Desperté en un hospital tras un largo sueño y apenas recordaba mi nombre o el de mi familia. Mi pierna derecha no cesaba de palpitar. Me dolía.

Los médicos decían que había tenido mucha suerte, pero no sé a qué se referían. Intenté doblarme hacia mi lado izquierdo y un súbito dolor me lo impidió.

Entonces recordé. Yo conducía, y Mario estaba a mi lado. Ambos reíamos y cantábamos canciones malas de nuestra juventud.

Eran las dos de la mañana y volvíamos de cenar con unos amigos. Yo no bebía nunca, así que siempre me tocaba conducir.

Pero un kamikaze se nos cruzó en medio de la autovía y no hubo forma de esquivarlo. Solo escuché un golpe seco y mi cabeza dio vueltas. 

Cuando volví a la realidad, miré a la enfermera que me atendía y le pregunté por Mario. Ella me devolvió una mirada de preocupación. 

—Está grave. Voy a preguntar cómo va. Tú estáte tranquila. 
—Si consigue hablar con él, por favor, dígale que le quiero —contesté.

La enfermera sonrió y se fue, pero volvió para avisarme de que seguía grave y que por desgracia no había podido hablar con él.

Lloré durante varias horas. Quería ir a verlo, pero tenía la pierna rota y no podía moverme. Lo echaba tanto de menos… 

Nuestra relación siempre se había tambaleado como una tabla en medio del océano. Aunque siempre terminaba flotando. 

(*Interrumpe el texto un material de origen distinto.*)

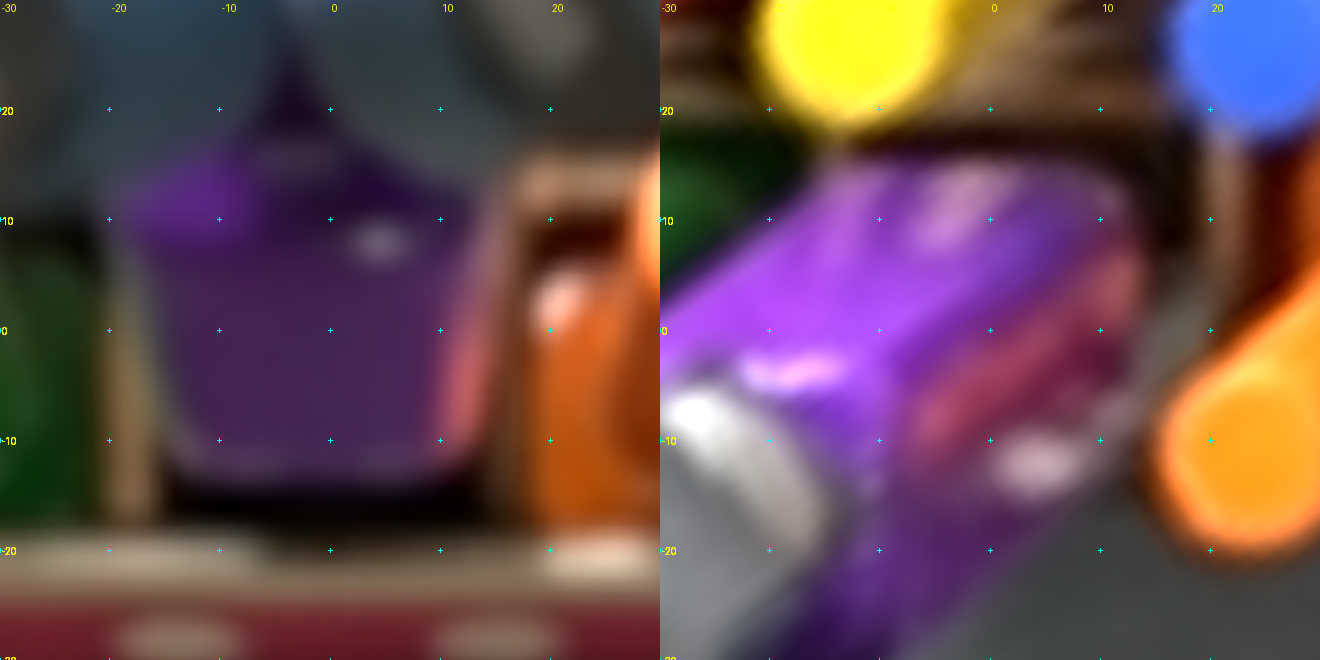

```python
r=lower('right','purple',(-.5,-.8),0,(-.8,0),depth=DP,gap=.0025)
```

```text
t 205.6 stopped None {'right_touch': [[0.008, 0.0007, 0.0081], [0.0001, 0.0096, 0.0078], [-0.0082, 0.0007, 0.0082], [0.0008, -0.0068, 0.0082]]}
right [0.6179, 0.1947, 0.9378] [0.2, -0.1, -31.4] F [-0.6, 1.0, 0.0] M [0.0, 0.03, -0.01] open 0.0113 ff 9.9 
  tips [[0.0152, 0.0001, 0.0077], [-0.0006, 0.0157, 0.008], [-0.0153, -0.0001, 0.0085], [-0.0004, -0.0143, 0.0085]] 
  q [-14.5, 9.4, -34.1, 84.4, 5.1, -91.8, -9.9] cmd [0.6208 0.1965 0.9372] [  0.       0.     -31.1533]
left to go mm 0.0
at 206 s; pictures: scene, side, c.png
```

Al día siguiente me despertó el sonido de una bandeja. Venían a traerme el desayuno, pero no tenía apetito.
—Tienes que comer algo —me dijo el enfermero, como si supiera qué estaba pensando.

Abrí la bandeja y comí con desgana. 
—Además —añadió—, tienes que recuperarte pronto, porque él también te quiere y está deseando verte.